Many times, a student might have an undiagnosed condition—ADHD is one common example--which is complicating his or her performance in school. An advocate can work with the IEP team to make sure the students are receiving the help that they need to succeed. The special-needs students themselves are as involved in the process as they can be because it’s important for them to be able to speak up on their own behalf.
“One of the goals is to teach the students self-advocacy,” Lightner said. “There parents aren’t always going to be there to advocate for them.”
Complicating matters is the challenge that school districts face trying to fund all the services that students need. Most school districts in the state have faced serious budgetary constraints in recent years as funding from the state has been stagnant and local revenues have been on the decline. The proposed budget allocates approximately $1 billion for special education funding for the 2013-14 school year, and overall funding for special education has been flat for about the last six years.
“It’s unfortunate,” Lightner said. “There is so much need out there. We need to value education more as a society. If we aren’t going to invest in our kids and their futures, what are we going to invest in?”
All students are affected by the budget constraints, but this may be particularly true of students with special needs.
“What we’re seeing a lot of now,” said Lightner, “is kids who just can’t cope with big classes of 25 or 30 students. In these larger classrooms, a lot of kids are struggling.”
Students with special needs are very likely to become targets of bullying, which makes their school experiences more difficult. Once the slide starts, it’s difficult for students to turn around. Students with reading disabilities are more likely to end up being suspended from school, and Lightner said that in some school districts they can account for nearly half of all the suspensions. Studies have also shown that a majority of people in prison had reading disabilities.
“School is such a struggle for them and it shouldn’t be such a painful process,” Lightner said.
While many parents in Lightner’s position would choose to focus only on the well-being of their own child, Lightner is determined to help other special education students receive the free and appropriate public education that they are titled to.

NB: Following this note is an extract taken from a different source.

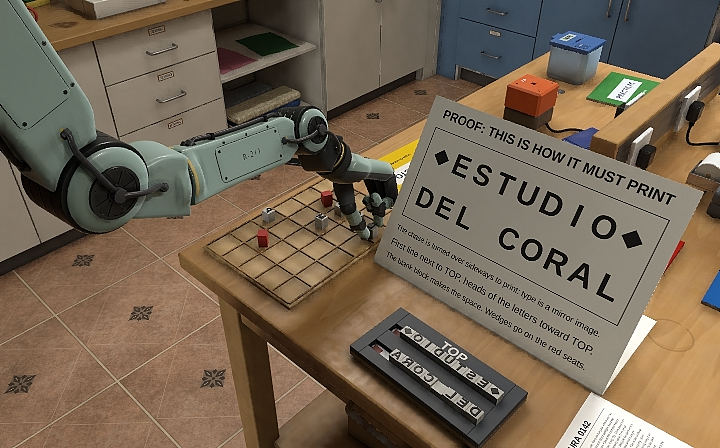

“Everyone has value and something to offer society,” she said.
Lightner even started her own blog, www.adayinourshoes.com, that focuses on the needs of special-education students. She answers questions from parents from all over the United States in an “Ask the Advocate” column. Hearing about what some of the parents in other parts of the country go through gave Lightner a real understanding about how much help is available to families in Chester County.

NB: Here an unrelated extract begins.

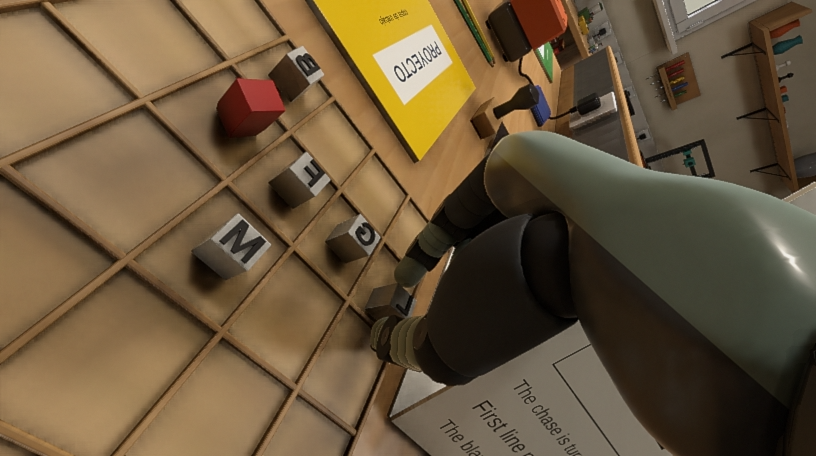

“We’re very lucky here,” she said. “Chester County is a great place to live. We are fortunate to have the resources that we have. There are other places where there are no advocates and no advocacy organizations.”
But even in Chester County there is much room for improvement and the provisions in HB 2 will only help so much.
School districts would be able to help more students reach their potential if they had sufficient funding to provide them with what they need.
“We know what programs that work,” she said, “but schools need the resources to implement them.”